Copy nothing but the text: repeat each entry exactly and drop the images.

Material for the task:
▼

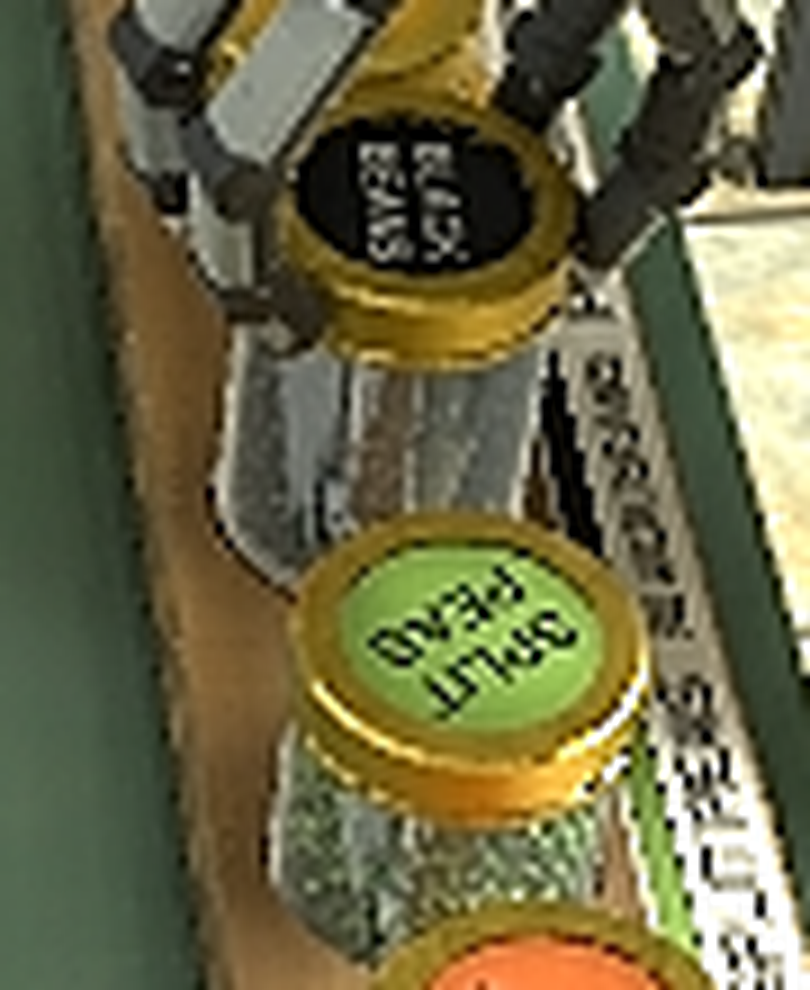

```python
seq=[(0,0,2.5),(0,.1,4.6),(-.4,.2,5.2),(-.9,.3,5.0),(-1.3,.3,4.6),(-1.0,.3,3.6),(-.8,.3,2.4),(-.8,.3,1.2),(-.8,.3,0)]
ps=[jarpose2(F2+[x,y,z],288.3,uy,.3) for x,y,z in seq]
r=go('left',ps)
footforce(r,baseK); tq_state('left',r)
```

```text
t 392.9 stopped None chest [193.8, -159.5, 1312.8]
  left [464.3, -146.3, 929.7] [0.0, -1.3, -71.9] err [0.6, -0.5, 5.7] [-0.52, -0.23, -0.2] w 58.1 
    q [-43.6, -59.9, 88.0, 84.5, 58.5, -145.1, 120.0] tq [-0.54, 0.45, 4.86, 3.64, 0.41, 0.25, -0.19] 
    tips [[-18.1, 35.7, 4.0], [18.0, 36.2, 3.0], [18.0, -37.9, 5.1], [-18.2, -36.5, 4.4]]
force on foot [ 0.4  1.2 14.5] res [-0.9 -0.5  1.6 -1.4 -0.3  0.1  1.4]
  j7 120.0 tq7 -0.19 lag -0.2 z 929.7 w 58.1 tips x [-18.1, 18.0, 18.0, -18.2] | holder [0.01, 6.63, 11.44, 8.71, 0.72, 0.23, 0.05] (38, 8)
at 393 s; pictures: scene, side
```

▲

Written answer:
```python
seq=[(0,0,2.5),(0,.1,4.6),(-.4,.2,5.2),(-.9,.3,5.0),(-1.3,.3,4.6),(-1.0,.3,3.6),(-.8,.3,2.4),(-.8,.3,1.2),(-.8,.3,0)]
ps=[jarpose2(F2+[x,y,z],288.3,uy,.3) for x,y,z in seq]
r=go('left',ps)
footforce(r,baseK); tq_state('left',r)
```

```text
t 392.9 stopped None chest [193.8, -159.5, 1312.8]
  left [464.3, -146.3, 929.7] [0.0, -1.3, -71.9] err [0.6, -0.5, 5.7] [-0.52, -0.23, -0.2] w 58.1 
    q [-43.6, -59.9, 88.0, 84.5, 58.5, -145.1, 120.0] tq [-0.54, 0.45, 4.86, 3.64, 0.41, 0.25, -0.19] 
    tips [[-18.1, 35.7, 4.0], [18.0, 36.2, 3.0], [18.0, -37.9, 5.1], [-18.2, -36.5, 4.4]]
force on foot [ 0.4  1.2 14.5] res [-0.9 -0.5  1.6 -1.4 -0.3  0.1  1.4]
  j7 120.0 tq7 -0.19 lag -0.2 z 929.7 w 58.1 tips x [-18.1, 18.0, 18.0, -18.2] | holder [0.01, 6.63, 11.44, 8.71, 0.72, 0.23, 0.05] (38, 8)
at 393 s; pictures: scene, side
```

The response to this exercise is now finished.